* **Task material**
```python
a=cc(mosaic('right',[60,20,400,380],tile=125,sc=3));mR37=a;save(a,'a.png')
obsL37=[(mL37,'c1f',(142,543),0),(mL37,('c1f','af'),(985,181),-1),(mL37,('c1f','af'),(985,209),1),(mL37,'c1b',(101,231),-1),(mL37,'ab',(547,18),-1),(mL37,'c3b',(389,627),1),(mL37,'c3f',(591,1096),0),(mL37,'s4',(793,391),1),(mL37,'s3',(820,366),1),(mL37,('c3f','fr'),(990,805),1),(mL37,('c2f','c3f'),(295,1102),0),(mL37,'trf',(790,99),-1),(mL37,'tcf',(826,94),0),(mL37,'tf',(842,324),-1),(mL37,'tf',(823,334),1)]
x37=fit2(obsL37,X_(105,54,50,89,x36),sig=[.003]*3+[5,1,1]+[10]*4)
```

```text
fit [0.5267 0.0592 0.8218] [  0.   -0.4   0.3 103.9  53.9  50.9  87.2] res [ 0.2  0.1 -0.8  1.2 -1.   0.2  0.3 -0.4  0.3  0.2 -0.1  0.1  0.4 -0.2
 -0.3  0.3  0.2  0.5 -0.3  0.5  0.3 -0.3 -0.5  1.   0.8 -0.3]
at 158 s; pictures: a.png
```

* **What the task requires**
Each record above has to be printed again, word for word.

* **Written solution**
```python
a=cc(mosaic('right',[60,20,400,380],tile=125,sc=3));mR37=a;save(a,'a.png')
obsL37=[(mL37,'c1f',(142,543),0),(mL37,('c1f','af'),(985,181),-1),(mL37,('c1f','af'),(985,209),1),(mL37,'c1b',(101,231),-1),(mL37,'ab',(547,18),-1),(mL37,'c3b',(389,627),1),(mL37,'c3f',(591,1096),0),(mL37,'s4',(793,391),1),(mL37,'s3',(820,366),1),(mL37,('c3f','fr'),(990,805),1),(mL37,('c2f','c3f'),(295,1102),0),(mL37,'trf',(790,99),-1),(mL37,'tcf',(826,94),0),(mL37,'tf',(842,324),-1),(mL37,'tf',(823,334),1)]
x37=fit2(obsL37,X_(105,54,50,89,x36),sig=[.003]*3+[5,1,1]+[10]*4)
```

```text
fit [0.5267 0.0592 0.8218] [  0.   -0.4   0.3 103.9  53.9  50.9  87.2] res [ 0.2  0.1 -0.8  1.2 -1.   0.2  0.3 -0.4  0.3  0.2 -0.1  0.1  0.4 -0.2
 -0.3  0.3  0.2  0.5 -0.3  0.5  0.3 -0.3 -0.5  1.   0.8 -0.3]
at 158 s; pictures: a.png
```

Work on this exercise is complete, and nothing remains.